Dream Chaser Teams with Stratolaunch to Carry People into Space

Scaled shuttle to work with Rutan's carrier plane.

Dream Chaser and Stratolaunch

Dream Chaser and Stratolaunch

Dream Chaser and Stratolaunch Air Launch System

The Dream Chaser, a reusable crewed space shuttle currently under development by Sierra Nevada Corporation, may one day carry people into space with the help of Stratolaunch's massive carrier plane, the brainchild of aviation legend Burt Rutan and Microsoft co-founder Paul Allen.

The news comes on the heels of Sierra Nevada Corporation's announcement that it will legally challenge NASA's decision to snub the company's bid for a Commercial Crew Transportation contract in favor of the competition's two other proposals, submitted by Boeing and SpaceX.

Despite that setback, the company plans to build a scaled version of the Dream Chaser that can be used with the Startolaunch plane to carry three people into space or serve a variety of unmanned cargo or research missions.
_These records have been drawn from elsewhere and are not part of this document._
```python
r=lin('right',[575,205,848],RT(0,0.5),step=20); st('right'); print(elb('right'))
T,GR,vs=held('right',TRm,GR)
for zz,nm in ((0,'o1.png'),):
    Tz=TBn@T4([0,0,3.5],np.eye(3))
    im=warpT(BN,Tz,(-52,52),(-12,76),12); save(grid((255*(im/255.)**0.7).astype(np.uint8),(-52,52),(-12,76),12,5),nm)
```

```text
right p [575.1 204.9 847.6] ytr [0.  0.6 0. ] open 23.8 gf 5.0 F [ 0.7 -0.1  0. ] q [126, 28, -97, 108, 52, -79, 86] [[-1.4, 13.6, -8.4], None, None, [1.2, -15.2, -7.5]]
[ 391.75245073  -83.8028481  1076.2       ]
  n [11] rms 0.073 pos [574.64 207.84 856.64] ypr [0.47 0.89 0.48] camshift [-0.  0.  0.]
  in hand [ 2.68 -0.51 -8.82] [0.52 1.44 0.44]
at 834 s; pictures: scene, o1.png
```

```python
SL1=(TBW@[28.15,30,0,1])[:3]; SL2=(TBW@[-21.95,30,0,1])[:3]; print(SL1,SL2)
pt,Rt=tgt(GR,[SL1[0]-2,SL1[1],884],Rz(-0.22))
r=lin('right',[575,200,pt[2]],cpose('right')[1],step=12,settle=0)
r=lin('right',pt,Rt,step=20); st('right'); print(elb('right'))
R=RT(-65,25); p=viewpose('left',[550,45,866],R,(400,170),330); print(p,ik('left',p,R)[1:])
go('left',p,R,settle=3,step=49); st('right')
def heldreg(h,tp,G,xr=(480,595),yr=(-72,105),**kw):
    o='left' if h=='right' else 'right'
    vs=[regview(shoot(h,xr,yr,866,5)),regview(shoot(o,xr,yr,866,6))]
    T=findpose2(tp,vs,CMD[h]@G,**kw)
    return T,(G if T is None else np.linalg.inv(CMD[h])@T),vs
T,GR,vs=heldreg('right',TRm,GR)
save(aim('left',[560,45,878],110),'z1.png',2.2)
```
"Combining a scaled version of SNC's Dream Chaser with the Stratolaunch air launch system could provide a highly responsive capability with the potential to reach a variety of LEO destinations and return astronauts or payloads to a U.S. runway within 24 hours," said Chuck Beames, executive director of Stratolaunch Systems.

The original Dream Chaser, which has been undergoing development and flight testing for the past four years, has seating for up to seven and is designed to launch from an Atlas V rocket. The Stratolaunch carrier plane, an aircraft powered by six Boeing 747 engines that company officials say will be "the largest aircraft ever constructed," has been in the works since its first announcement at the end of 2011 and is designed to carry a 490,000-pound rocket — or now the scaled Dream Chaser — to high altitude for a launch into orbit.